On the other hand, did I really need to reinvent vacation?


My fourth day in Cisco was my last. We got as cleaned up as you can in a town without showers and piled into cars for a trip into Moab. We crammed into a booth at the restaurant where J. worked, then wandered down the main street to grab ice cream, trying to stretch out the evening.

By a long shot, this had been the best part of my trip so far. I was with friends, laughing and telling stories and getting to experience things with them. I was staying in one place and helping, in my own not-very-good-at-construction way, to build something, instead of showing up somewhere, taking a picture, and rolling out—basically taking a survey course of America. What was most special was seeing what Eileen was doing and feeling like a small part of Cisco.

Eileen always intended for other people to come to Cisco, for friends and family to visit.
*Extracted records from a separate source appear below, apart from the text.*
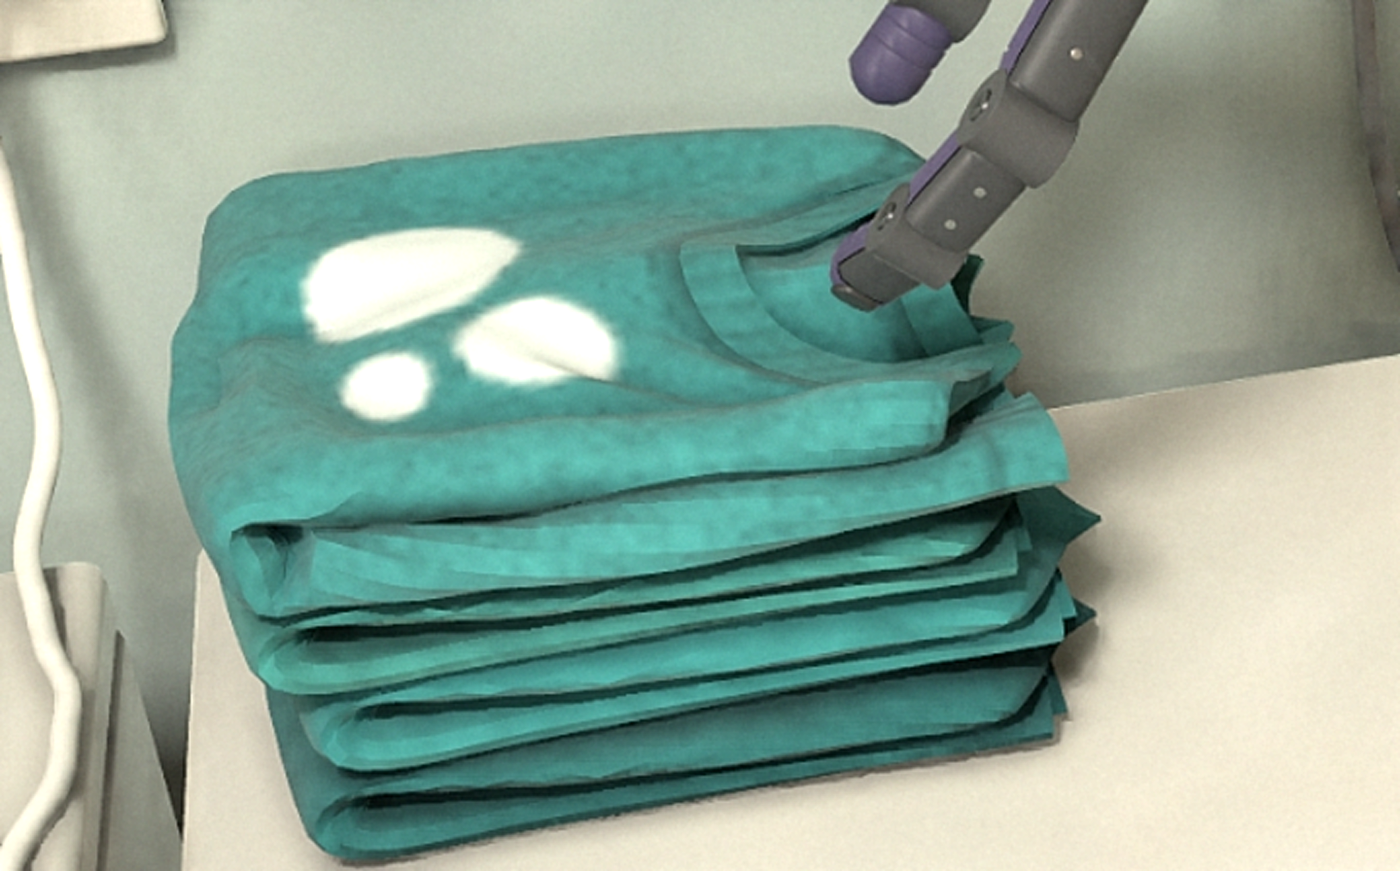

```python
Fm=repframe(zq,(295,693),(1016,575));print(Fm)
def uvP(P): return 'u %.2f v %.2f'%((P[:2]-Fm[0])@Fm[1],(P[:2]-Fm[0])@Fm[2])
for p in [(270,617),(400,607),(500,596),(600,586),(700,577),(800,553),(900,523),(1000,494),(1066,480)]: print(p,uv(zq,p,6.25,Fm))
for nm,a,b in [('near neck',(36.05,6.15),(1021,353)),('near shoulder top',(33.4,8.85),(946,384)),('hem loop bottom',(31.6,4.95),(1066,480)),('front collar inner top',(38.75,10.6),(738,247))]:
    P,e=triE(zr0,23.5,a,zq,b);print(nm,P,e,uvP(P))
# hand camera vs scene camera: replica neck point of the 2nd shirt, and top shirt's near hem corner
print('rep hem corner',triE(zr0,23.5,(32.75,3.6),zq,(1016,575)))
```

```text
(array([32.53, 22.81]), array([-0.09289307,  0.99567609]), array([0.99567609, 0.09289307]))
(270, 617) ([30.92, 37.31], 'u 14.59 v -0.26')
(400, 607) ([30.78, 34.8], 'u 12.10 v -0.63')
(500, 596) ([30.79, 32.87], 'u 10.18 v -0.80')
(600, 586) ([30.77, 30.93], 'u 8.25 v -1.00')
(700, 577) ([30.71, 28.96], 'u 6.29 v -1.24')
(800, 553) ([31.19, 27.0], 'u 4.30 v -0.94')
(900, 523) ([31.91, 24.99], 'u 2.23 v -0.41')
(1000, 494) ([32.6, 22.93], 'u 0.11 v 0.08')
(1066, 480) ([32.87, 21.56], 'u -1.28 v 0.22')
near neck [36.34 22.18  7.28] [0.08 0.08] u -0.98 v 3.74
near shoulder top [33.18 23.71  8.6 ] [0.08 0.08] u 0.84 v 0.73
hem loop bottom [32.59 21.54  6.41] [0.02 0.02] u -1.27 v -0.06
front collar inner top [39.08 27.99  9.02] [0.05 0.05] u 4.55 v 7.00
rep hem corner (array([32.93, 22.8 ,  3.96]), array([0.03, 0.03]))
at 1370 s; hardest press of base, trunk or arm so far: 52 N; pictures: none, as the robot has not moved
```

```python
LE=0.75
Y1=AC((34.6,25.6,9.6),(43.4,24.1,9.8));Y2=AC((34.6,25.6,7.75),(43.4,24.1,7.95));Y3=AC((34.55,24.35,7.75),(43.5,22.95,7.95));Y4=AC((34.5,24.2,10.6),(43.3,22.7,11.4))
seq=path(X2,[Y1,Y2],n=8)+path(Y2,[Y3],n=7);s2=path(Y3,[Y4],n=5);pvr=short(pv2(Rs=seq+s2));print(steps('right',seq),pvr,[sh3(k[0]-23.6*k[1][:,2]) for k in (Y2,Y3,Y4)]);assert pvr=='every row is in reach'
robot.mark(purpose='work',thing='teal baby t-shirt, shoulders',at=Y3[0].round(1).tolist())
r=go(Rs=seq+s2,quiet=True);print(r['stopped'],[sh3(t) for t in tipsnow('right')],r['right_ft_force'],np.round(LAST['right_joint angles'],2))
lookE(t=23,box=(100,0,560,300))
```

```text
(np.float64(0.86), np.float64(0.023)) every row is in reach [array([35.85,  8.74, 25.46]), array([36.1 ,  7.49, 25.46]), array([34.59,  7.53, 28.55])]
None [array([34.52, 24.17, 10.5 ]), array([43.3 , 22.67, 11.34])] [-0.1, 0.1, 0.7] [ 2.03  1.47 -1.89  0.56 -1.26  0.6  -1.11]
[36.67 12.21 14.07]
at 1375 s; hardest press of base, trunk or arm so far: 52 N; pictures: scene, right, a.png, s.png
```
Cisco drew people not because it had spectacular views or amenities but for the opposite reason: It was a place ravaged by industry and left for dead yet being reborn. It was a race against time, Eileen said. “I’m watching the Southwest dry up and burn down and blow away.” But as great as the buildings and campers and composting outhouses were, the Cisco community was the greatest thing Eileen had built. To me, Cisco looked like the best way I’d yet seen to be as free as you could, to live somewhere where every view was gorgeous but also to have that thing humans need on a biological level: the company of friends.